Central Valley Project

Central Valley Project

Birthed in part by a long-ago federal effort to create farmland, today the Central Valley Project is one of the largest water and transport systems in the world. In years of normal precipitation, it stores and distributes about 20 percent of the state’s developed water through its massive system of reservoirs and canals.

Water is transported 450 miles from Lake Shasta in Northern California to Bakersfield in the southern San Joaquin Valley.  Along the way, the CVP encompasses 18 dams and reservoirs with a combined storage capacity of 11 million acre-feet, 11 power plants and three fish hatcheries. As part of this, the Delta Mendota Canal and Friant Dam on the San Joaquin River delivers acre-feet to farms in the eastern Central Valley.

More broadly, the CVP’s benefits touch the lives of every American who buys grapes, lettuce, canned tomatoes or a cotton shirt made from Central Valley crops. Because of the CVP and the state-owned State Water Project, the Central Valley has become the richest agricultural region in the nation.

The widespread availability of water and hydroelectric power also has created millions of jobs and yielded untold billions in manufacturing and commerce.

The CVP’s major redistribution of water, however, has not occurred without controversy. Conflicts have long festered over the project’s public costs and private benefits, and its effect on the environment.

Central Valley Project Background

The CVP got its start in 1933 as a state funded project to manage flooding, store water and produce electricity. But the CVP ran into Depression-era financing difficulties. Attempts to obtain federal grants and loans failed, and the state asked the federal government to take over.
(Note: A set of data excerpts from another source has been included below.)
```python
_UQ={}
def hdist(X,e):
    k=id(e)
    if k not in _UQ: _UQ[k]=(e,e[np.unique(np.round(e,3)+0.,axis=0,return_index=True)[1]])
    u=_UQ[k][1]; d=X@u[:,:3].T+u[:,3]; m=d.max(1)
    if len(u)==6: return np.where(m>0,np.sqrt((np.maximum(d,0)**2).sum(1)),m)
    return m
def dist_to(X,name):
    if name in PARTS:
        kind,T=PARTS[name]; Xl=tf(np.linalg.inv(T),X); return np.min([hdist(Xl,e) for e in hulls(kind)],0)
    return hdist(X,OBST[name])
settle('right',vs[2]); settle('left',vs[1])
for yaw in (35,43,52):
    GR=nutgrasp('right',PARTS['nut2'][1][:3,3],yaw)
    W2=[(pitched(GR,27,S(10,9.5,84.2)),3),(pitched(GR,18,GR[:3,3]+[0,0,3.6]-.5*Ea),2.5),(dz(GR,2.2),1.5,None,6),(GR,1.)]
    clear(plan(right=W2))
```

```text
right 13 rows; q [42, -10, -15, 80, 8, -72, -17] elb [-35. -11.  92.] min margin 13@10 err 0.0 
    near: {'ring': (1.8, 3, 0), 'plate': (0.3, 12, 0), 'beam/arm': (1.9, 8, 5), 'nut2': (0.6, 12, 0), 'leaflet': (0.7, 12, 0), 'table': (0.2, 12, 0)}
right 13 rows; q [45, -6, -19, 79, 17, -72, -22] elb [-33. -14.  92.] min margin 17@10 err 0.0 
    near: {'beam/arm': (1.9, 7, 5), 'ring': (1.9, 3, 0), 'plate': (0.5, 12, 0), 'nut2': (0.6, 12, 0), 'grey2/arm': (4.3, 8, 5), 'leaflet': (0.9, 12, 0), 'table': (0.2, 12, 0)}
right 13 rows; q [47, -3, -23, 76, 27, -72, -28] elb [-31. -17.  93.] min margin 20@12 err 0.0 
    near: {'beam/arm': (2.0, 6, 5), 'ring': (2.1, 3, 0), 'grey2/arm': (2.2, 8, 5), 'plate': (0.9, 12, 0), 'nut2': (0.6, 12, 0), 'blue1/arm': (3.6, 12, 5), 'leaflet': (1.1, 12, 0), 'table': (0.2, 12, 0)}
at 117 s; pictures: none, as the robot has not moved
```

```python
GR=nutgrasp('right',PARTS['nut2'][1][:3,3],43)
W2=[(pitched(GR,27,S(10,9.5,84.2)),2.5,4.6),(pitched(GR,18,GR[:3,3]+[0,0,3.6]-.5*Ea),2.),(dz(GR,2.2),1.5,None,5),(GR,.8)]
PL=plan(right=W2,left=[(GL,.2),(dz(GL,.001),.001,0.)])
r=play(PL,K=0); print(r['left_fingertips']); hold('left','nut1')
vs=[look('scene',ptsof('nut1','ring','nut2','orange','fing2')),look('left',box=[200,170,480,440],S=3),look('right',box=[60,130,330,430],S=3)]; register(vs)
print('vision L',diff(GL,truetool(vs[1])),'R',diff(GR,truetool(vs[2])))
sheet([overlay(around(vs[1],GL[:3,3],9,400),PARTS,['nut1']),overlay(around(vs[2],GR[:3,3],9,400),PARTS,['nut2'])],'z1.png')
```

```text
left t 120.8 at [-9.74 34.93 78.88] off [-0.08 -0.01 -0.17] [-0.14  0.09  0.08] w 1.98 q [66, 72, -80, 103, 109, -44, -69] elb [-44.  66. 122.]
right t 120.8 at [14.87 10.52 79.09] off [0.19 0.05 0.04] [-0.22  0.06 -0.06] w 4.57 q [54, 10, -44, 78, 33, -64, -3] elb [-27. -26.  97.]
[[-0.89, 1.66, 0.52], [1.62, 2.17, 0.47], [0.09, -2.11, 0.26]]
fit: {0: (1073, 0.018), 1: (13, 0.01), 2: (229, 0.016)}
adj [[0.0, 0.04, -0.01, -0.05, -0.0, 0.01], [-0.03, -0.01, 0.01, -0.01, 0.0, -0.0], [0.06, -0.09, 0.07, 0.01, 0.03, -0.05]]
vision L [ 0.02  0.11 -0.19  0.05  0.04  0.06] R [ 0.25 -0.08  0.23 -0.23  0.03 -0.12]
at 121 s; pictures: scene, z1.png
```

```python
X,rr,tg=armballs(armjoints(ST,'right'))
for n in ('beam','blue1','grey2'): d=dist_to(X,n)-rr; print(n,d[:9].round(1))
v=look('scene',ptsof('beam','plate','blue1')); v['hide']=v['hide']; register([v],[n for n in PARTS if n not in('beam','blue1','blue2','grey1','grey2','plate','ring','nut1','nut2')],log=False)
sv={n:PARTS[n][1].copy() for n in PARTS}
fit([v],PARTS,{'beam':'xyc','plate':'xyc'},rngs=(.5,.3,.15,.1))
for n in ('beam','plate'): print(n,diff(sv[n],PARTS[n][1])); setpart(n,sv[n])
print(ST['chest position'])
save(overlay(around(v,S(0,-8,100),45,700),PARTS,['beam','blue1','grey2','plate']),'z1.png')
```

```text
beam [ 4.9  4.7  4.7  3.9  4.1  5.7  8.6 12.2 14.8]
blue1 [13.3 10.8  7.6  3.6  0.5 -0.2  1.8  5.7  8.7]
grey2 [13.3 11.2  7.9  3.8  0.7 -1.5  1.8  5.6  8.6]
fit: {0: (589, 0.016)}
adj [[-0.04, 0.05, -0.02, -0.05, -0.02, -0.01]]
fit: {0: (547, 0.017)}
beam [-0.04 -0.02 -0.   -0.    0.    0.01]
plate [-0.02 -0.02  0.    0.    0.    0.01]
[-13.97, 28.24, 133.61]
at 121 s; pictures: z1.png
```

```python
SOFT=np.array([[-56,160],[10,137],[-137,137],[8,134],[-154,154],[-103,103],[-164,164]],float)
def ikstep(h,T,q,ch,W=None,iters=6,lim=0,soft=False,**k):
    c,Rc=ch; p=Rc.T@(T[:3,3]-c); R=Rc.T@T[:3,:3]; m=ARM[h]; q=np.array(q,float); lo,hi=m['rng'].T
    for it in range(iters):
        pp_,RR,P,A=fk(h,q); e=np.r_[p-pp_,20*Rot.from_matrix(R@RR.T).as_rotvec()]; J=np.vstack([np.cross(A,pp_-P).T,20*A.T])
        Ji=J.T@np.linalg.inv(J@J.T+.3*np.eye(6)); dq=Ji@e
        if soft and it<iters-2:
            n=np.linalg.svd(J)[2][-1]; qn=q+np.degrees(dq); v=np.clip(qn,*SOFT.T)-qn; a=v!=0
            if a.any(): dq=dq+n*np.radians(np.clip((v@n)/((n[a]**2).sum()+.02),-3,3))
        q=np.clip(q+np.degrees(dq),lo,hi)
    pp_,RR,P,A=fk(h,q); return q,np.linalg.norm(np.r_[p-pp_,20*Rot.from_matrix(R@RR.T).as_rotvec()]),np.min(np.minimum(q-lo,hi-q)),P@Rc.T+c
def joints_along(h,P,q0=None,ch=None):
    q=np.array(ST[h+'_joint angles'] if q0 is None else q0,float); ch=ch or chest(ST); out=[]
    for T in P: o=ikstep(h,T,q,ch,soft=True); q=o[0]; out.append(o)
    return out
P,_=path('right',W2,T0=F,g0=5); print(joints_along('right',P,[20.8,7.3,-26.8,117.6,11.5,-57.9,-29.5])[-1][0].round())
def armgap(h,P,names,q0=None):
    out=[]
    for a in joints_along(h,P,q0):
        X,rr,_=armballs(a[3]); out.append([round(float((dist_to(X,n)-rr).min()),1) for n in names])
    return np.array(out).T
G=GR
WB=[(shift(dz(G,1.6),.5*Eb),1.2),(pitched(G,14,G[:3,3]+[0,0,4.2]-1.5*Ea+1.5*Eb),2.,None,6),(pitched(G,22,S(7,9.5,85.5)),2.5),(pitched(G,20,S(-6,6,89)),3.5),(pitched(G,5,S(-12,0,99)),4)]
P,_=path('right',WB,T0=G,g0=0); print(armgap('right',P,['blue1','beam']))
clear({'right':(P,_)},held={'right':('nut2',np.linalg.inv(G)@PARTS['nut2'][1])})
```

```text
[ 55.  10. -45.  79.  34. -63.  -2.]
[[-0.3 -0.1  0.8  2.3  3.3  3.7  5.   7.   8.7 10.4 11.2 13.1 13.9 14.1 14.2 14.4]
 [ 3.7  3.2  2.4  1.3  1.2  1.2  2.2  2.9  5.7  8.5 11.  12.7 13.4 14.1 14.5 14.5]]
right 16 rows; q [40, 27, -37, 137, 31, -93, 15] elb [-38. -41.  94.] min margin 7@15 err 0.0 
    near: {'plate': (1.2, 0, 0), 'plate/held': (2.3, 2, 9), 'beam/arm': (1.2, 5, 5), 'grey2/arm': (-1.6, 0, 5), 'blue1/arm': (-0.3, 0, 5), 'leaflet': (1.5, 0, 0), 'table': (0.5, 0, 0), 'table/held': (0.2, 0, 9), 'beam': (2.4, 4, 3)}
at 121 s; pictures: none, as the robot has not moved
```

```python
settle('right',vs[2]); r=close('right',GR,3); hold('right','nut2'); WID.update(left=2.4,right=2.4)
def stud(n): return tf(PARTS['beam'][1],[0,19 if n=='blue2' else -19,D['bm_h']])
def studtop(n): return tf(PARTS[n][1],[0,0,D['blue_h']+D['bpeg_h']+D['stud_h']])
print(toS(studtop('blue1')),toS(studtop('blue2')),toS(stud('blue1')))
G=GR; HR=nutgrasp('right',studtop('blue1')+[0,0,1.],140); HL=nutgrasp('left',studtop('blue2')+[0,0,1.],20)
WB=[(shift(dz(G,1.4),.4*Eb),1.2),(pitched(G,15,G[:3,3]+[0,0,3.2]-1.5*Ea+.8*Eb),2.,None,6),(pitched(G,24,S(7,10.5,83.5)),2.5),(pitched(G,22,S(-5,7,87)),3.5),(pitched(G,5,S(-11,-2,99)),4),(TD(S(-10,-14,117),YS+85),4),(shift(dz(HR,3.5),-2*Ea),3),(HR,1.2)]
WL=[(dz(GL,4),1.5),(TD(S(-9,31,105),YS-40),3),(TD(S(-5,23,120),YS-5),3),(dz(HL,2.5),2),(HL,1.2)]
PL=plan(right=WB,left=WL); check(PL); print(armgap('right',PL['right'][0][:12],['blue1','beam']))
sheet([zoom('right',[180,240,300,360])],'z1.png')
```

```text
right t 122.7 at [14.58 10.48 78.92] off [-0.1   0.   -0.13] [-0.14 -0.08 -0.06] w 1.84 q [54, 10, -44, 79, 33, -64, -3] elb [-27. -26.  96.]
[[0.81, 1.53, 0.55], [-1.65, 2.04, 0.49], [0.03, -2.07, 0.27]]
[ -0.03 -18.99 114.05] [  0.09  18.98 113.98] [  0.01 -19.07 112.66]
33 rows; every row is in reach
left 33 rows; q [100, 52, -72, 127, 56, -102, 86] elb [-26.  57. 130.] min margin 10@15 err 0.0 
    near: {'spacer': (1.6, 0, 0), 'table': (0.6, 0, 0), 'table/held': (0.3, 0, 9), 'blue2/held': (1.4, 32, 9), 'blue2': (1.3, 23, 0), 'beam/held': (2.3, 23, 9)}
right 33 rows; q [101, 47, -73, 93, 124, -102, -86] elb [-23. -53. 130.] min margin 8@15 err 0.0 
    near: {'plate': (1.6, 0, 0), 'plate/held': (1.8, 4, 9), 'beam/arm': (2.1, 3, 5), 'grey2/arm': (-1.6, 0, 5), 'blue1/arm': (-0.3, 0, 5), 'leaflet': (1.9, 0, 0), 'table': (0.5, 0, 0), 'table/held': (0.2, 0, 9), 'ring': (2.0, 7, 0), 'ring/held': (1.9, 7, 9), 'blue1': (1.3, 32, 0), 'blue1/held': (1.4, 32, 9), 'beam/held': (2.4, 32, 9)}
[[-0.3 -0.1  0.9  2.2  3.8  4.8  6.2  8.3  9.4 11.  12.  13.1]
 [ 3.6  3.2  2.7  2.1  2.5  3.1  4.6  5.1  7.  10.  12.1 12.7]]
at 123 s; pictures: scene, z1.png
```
Subsequently, dams and reservoirs were constructed for river regulation, navigational improvement and flood control [see also Central Valley Water Tour].

Currently, major CVP projects include:

  • Shasta Dam and reservoir on the Sacramento River,
  • Trinity Dam and Clair Engle Lake on the Trinity River,
  • Folsom Dam and reservoir on the American River,
  • Friant Dam and reservoir on the San Joaquin River,
  • New Melones Dam and reservoir on the Stanislaus River (which helped galvanize the river-preservation movement in California) and;
  • San Luis Reservoir, a joint federal-state storage offstream facility.

The federal government has financed nearly all construction costs on most CVP projects, and state and local agencies are providing reimbursement of costs over several decades.

For instance, San Joaquin Valley farmers and the Westlands Water District have until 2030 to repay $497 million for water projects— dams and canals — built in the 1960s. As of 2008, 15 percent of that debt had been repaid.

In 1992, the changing views and conflicting values coalesced in the form of landmark federal legislation, the Central Valley Project Improvement Act. The Act brought fundamental change to CVP operations and water contracts and allocation, elevating fish and wildlife protection and restoration to a primary project purpose.

Central Valley Project Controversies and Challenges

The CVP has brought with it controversy over how to address the needs of agriculture while providing water for a huge populous and in a way that sustains the environment.

For example, CVP plans initially included a canal to collect irrigation drainage from west side farms, but the drain was never completed.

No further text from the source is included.